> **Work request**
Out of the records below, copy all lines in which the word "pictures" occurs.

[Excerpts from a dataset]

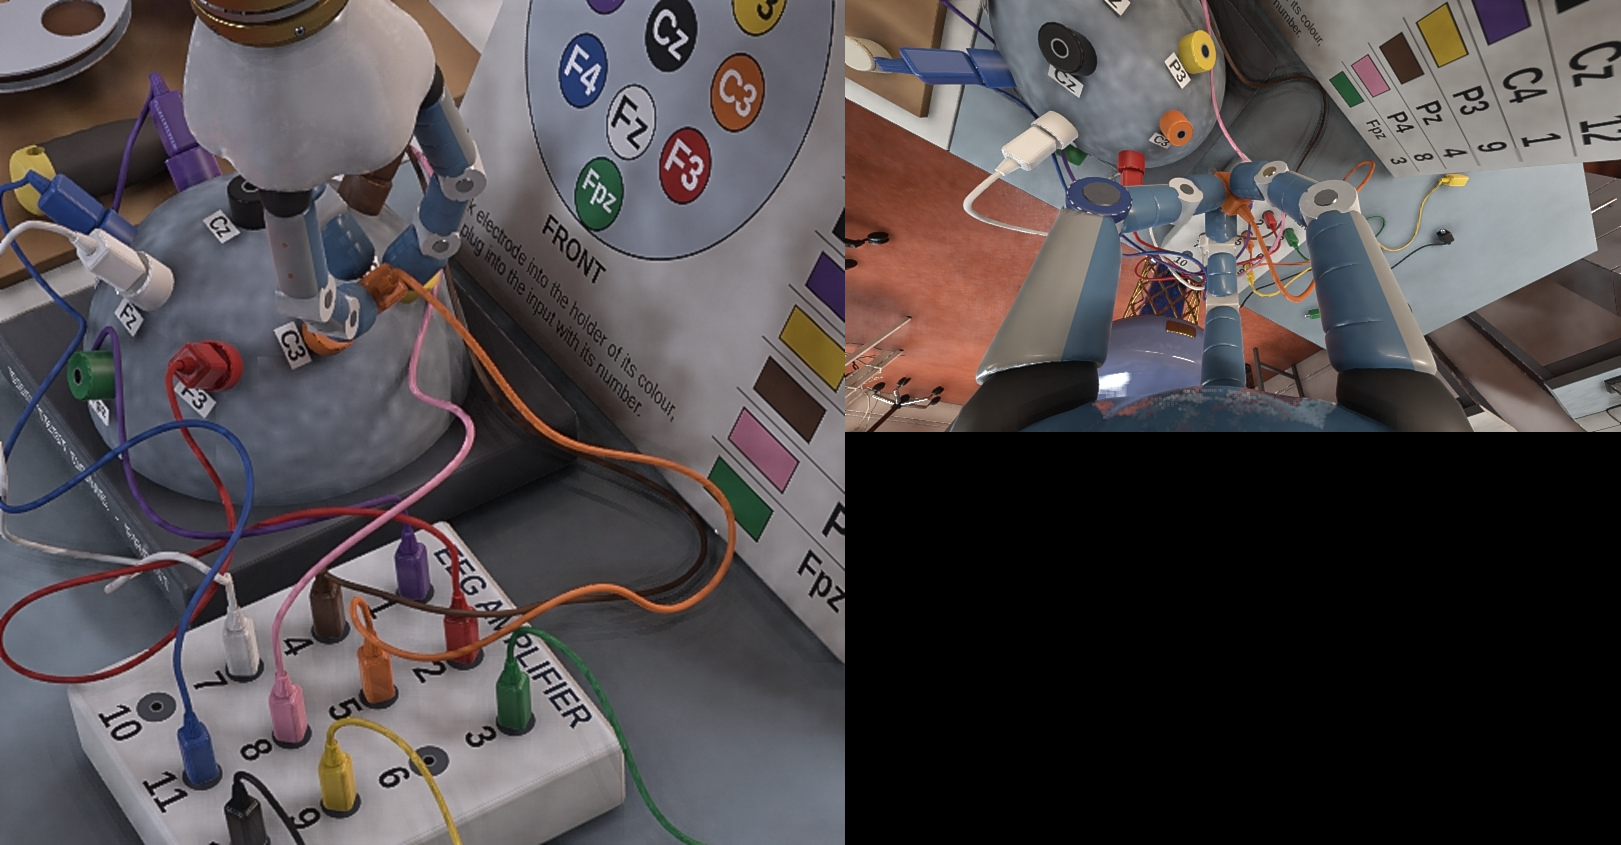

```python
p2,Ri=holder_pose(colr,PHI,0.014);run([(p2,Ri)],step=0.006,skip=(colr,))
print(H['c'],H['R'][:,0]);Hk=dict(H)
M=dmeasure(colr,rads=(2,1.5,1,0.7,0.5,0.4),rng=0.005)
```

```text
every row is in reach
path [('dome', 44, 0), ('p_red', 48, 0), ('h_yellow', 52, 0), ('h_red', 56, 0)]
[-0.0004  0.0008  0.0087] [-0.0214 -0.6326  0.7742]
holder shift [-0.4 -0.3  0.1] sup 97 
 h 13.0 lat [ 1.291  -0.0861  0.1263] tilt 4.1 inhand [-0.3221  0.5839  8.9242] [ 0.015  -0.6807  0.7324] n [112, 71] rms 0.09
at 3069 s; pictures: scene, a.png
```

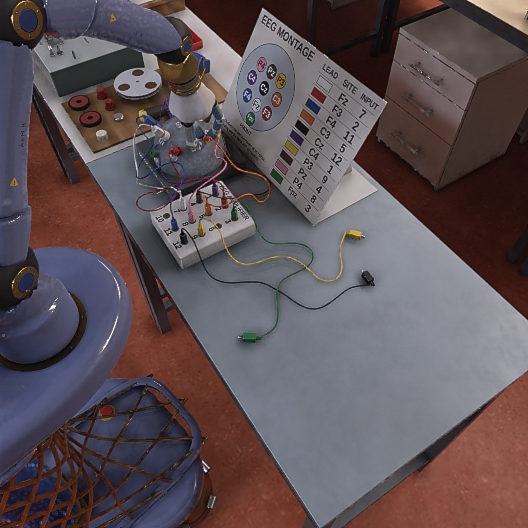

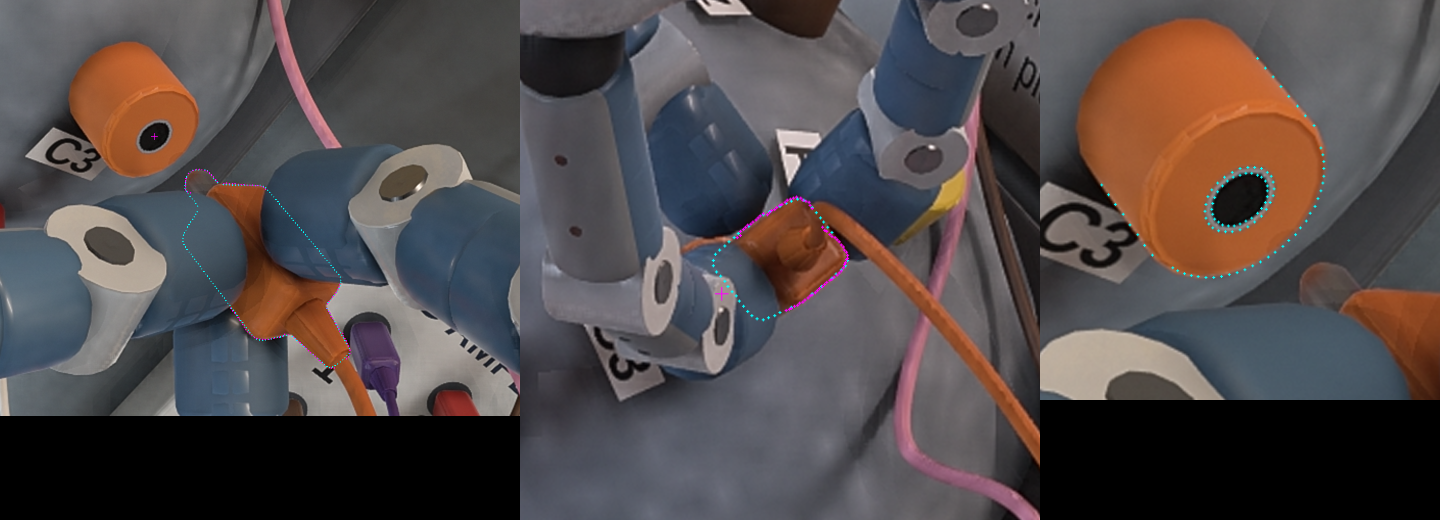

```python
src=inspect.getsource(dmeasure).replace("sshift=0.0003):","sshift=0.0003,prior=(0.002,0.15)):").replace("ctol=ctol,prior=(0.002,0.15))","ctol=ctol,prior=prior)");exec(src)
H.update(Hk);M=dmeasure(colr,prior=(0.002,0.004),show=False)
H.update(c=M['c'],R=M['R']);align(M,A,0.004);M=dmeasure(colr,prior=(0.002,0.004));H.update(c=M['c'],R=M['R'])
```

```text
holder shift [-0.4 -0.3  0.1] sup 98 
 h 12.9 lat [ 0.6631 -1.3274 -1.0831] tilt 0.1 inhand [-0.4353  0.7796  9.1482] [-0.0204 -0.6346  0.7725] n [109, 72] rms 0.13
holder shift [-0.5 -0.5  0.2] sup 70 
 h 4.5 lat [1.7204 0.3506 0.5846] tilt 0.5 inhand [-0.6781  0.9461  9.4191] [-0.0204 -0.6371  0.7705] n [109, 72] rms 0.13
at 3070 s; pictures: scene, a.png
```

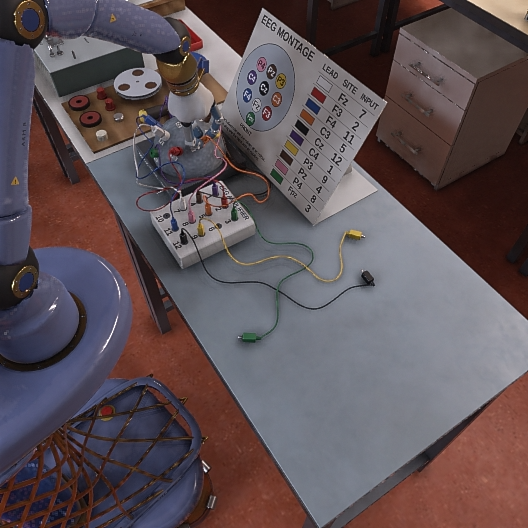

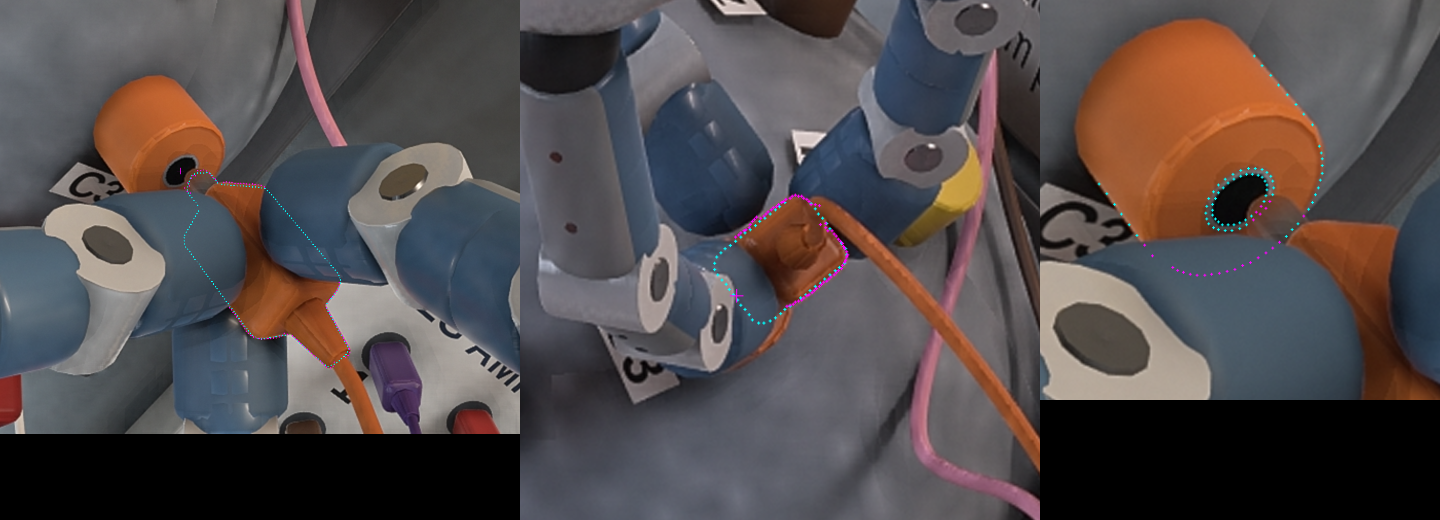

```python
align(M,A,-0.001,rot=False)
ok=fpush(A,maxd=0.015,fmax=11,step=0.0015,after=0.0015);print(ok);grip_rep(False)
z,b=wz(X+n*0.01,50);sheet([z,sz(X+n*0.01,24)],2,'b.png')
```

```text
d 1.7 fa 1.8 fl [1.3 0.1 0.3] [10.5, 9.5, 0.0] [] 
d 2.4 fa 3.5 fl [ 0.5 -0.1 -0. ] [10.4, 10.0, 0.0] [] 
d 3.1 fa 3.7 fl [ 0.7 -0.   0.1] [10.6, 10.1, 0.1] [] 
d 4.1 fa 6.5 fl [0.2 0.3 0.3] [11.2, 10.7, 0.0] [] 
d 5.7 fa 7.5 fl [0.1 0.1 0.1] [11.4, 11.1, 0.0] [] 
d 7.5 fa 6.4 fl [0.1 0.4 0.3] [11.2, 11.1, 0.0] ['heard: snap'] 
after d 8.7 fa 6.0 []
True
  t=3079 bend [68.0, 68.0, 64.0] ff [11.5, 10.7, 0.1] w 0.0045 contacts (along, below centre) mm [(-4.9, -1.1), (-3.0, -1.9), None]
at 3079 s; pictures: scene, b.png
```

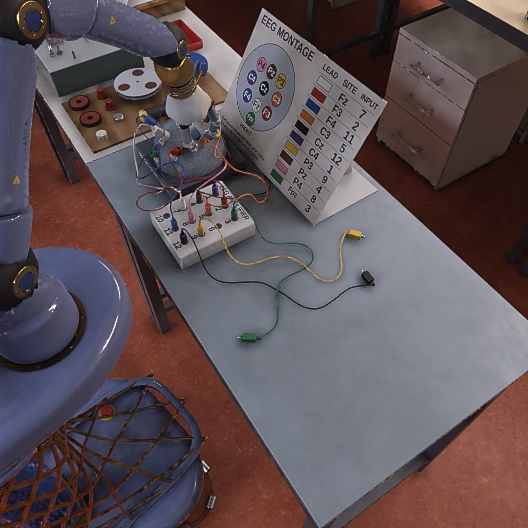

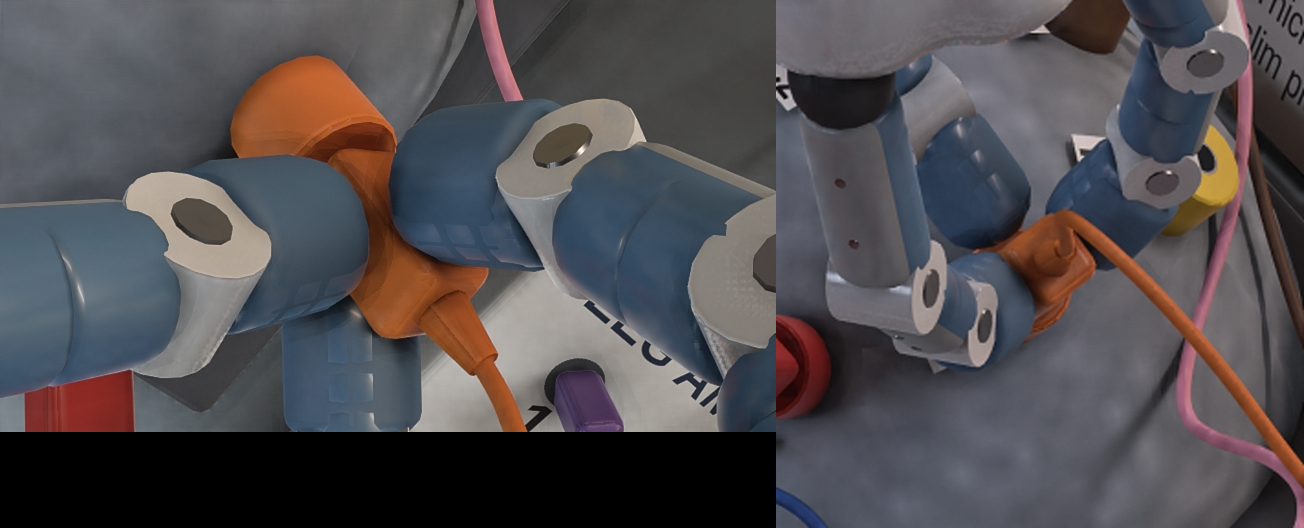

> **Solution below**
at 3069 s; pictures: scene, a.png
at 3070 s; pictures: scene, a.png
at 3079 s; pictures: scene, b.png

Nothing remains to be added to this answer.